In this project you will learn how to extract useful information from some log file. In this case we would like to know which User IDs had failed login attempts. While a small number of failed attempts usually just means someone mistyped a login name or a password, a large number of failures shows intruder activity, especially when system account login names are used.
It would also be useful to see from which IP addresses these attempts were made. While it is rare that this information leads back to the intruder, you may be able to use those IP addresses to configure a firewall and help prevent intrusions.
The log data is in the file /var/log/secure
(at least for Linux systems), with one log entry per line.
All failed login entries contain the text
“Failed password
”, and some of those lines
will contain the text “invalid user
” when
the attempt is made on a non-existing account.

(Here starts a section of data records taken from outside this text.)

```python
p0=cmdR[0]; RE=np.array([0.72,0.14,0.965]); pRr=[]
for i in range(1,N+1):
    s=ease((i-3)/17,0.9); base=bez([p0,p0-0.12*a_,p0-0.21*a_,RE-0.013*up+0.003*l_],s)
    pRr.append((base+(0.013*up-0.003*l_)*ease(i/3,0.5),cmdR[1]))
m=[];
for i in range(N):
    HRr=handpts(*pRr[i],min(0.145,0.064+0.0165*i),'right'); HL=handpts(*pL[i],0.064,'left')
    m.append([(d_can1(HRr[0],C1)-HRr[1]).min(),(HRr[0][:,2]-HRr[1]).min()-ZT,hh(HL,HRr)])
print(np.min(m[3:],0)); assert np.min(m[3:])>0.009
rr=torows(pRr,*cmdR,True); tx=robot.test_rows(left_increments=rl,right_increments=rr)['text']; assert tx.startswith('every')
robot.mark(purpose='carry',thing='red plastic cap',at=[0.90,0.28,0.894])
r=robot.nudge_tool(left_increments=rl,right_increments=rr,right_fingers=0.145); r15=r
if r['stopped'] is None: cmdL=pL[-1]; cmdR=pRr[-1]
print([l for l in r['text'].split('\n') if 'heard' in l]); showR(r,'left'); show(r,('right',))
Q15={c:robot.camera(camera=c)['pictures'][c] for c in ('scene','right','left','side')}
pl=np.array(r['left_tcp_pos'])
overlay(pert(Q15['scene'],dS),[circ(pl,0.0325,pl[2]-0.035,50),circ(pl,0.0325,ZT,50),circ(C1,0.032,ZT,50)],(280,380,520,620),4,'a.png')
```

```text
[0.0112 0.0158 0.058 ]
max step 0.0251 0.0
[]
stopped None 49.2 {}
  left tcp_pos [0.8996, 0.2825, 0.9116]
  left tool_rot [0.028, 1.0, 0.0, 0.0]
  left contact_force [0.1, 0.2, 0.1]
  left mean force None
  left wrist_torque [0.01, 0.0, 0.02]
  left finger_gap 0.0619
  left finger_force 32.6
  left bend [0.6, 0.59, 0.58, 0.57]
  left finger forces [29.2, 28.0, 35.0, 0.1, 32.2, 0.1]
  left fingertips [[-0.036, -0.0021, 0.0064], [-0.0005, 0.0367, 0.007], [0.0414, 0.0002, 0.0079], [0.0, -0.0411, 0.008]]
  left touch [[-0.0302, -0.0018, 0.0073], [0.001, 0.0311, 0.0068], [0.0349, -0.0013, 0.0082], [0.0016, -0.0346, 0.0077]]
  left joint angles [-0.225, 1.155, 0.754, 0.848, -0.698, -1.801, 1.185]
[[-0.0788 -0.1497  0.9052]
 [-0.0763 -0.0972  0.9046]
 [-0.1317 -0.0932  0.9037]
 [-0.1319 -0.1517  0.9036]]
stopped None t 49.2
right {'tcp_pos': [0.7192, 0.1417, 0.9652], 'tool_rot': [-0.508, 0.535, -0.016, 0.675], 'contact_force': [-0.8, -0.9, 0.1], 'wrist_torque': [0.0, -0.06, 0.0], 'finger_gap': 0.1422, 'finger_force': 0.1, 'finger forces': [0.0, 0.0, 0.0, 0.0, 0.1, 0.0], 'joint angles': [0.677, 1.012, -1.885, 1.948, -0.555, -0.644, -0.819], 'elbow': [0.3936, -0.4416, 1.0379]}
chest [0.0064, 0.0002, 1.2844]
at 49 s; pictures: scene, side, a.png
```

This file is restricted to root
access only
on YborStudent
.
A readable copy to use for this
assignment can be found on YborStudent
at
~wpollock/secure.log
.
Create a “one-liner” (a single shell pipeline,
or grouped command) that shows the user IDs
and IP address
from the 10 most attempted failed logins.
(So 10 attempts from “root
at
1.1.1.1
”, 8 attempts from
“root
at 2.2.2.2
”,
and 6 attempts from
“mysql
at 2.2.2.2
”
would each show up in the output.)
You must use the secure.log
provided.
You will almost certainly need to use a complex pipeline,
using the some of the utilities covered in class, including
grep
, sort
,
cut
, uniq
, sed
,
tr
, and head
.
Of course there are many different ways to extract the
required information, but I suggest you stick to using these
utilities, since (a) these are the ones we've covered in the
course up to this point, and (b) you need the practice using
these utilities.
Don't tackle the whole problem at once. Work in small stages. First examine the log file. Then develop a command that shows only the log entries (lines) for failed logins.
Next, notice that the lines with illegal user IDs
contain two more words than lines that show failed attempts
on valid IDs.
It will make the remaining steps easier if you could process
each line to contain only the user ID
and the IP address.
Next you need to extract the two fields of interest from these lines
(the user ID and the IP address).
There are several ways to do this but I suggest sed
and cut
.
Your on your own for the last part: sort the results by login name and IP address pairs, count how often each line occurs, sort by count, and finally show the top most attempted ten lines.
If you get your commands correct, the output should start with these lines:
8 test 59.125.204.97 6 root 125.243.249.194 6 admin 125.243.249.194
A copy of your pipeline, and the results of running it against the log file supplied on YborStudent.